The topic of having a will and who to appoint as executor is probably not high on the list of family conversations, but given the importance of the executor’s role, perhaps it’s a conversation that should take place more often.

Professor Prue Vines from the UNSW Faculty of Law says being appointed an executor is a very onerous and complex job, so you need to be able to trust that person to accept the appointment willingly. 

“An executor’s role is to support and defend the will they are executor of, and to carry out its terms. If you think about it, the appointment of your executor is the biggest power you ever give to anyone,” Professor Vines says.

'If you cannot trust them, or doubt whether you can, do not appoint that person.'

“They basically become you. So, you need to be confident they will try to carry out your wishes. I don’t think you need a solicitor to be an executor, because your executor can hire the solicitor to do the complicated things and do the rest themselves.

“If you cannot trust them, or doubt whether you can, do not appoint that person.”

Should you appoint more than one executor?

Professor Vines says it is often advisable to appoint just one executor, followed by another, in case your first choice is unavailable. She says when you appoint multiple executors, you run the risk of executors not agreeing if there are too many involved. Some jurisdictions limit the number of executor appointments to four, while others don’t enforce limitations.

Having a back-up executor also assists should your first choice of executor dies not long after you. Without another option, the person who is appointed as their executor will also become the executor of your will.

“That means it might be someone you might not want. So, it is wise to have a backup appointment. In my opinion, it is cleaner and easier to have just one executor with a backup,” Professor Vines says.

Should you consider appointing an independent executor?

An alternative is the appointment of an independent executor, such as the public trustee. Professor Vines says one advantage is that there will be no doubt the public trustee will carry out your instructions. Another advantage is that they manage many estates and understand the process of administration.

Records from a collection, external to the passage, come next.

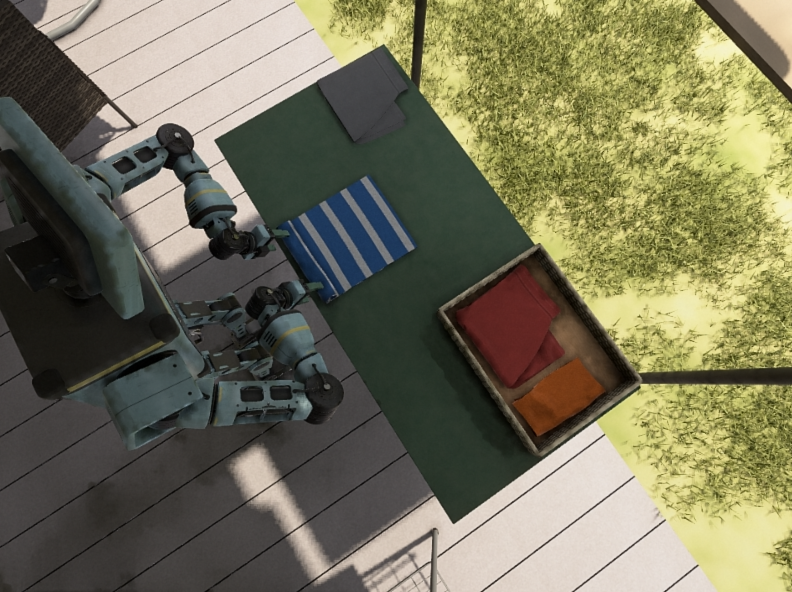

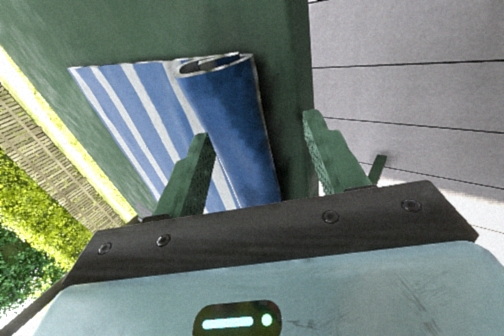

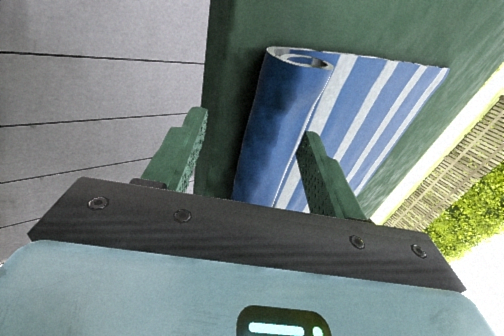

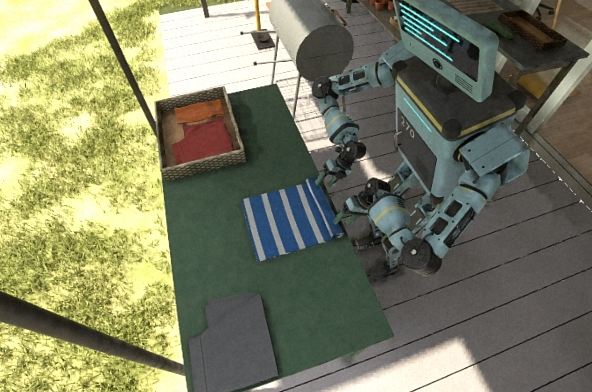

Additionally, if you feel there is potential for disagreements between your beneficiaries, appointing an independent executor may mitigate any possible issues. An example may be family members fighting over a valuable piece of furniture.

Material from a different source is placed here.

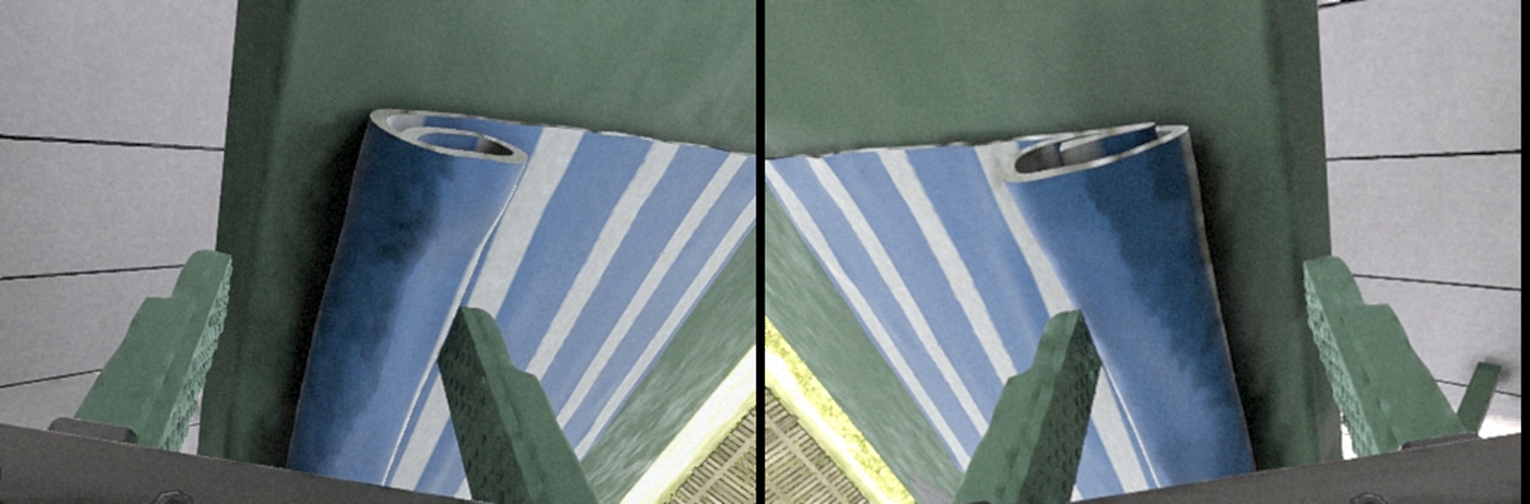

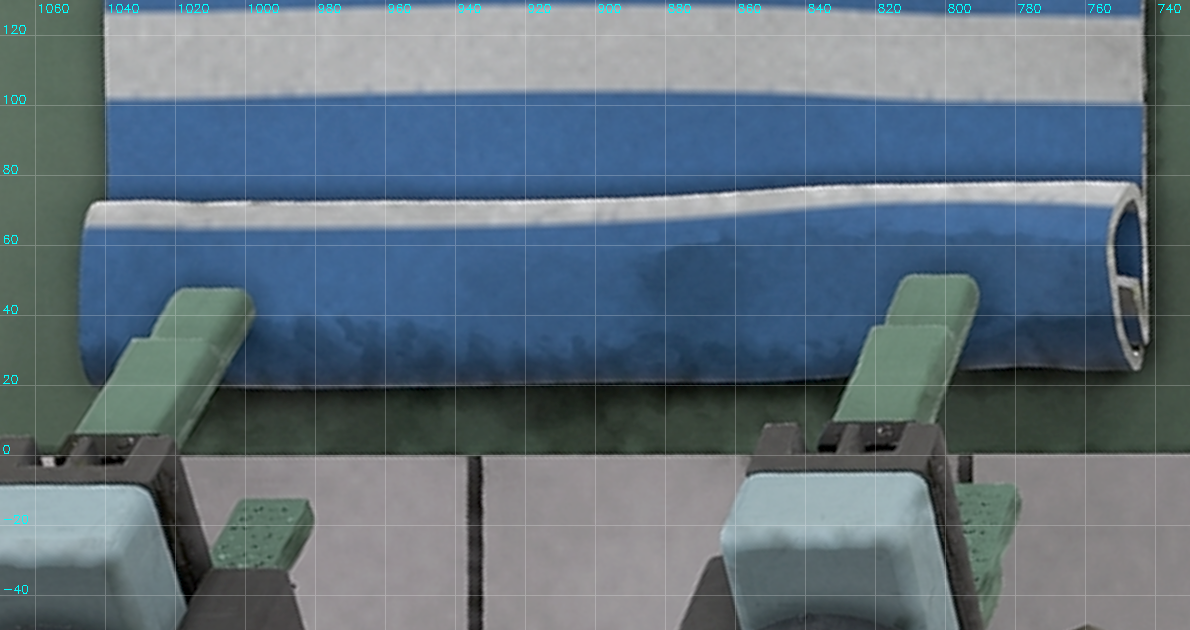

In a real-life case from the NSW Trustee and Guardian, three family members fought for three years over the division of ‘antique’ furniture valued at $6,000. The legal costs incurred by the family amounted to $55,000.

“You may not want your friend or family member to have to do the onerous parts of the job and you can comfortably give it to the public trustee.  The public trustee will draft your will for a very small fee or no fee if you appoint them executor,” Professor Vines says.

“The disadvantages might be that the public trustee is a big bureaucracy and they may be slow, although nearly all executors seem to be slow. Normally we talk of the ‘executor’s year’ which is how long after the death or grant of probate we would expect the executor to take to finish administering all the assets.”

Before appointing the public trustee as executor, it’s also worthwhile investigating the deceased estate administration fees and charges.

Can beneficiaries contest a will? 

Professor Vines says beneficiaries can contest a will if they can show that they have standing to contest, which would generally mean they would inherit under a previous will. If the court has said the will is valid, then beneficiaries only have a right to see the accounts until after administration has been completed. The completion of administration arises when the executor knows how much is available and who will be able to take it.

“Sometimes beneficiaries will be unhappy with the will and want to contest it under the Family Provision legislation. This legislation allows people in close relationships to the testator (spouse, children and people who lived in the same household, for example) to say the deceased did not consider them properly and the court should make a change,” Professor Vines says.

“This is the most common way of litigating about an estate in Australia. The court has to consider whether a wise and just testator would have made a different will.

“This is a highly discretionary area and has become a bit too common. The courts are trying to reduce some of this litigation by changing the costs rules. Previously, costs of litigation would mostly come out of the estate, but this is no longer always the case, so the person bringing the action runs the risk of having to pay considerable costs.”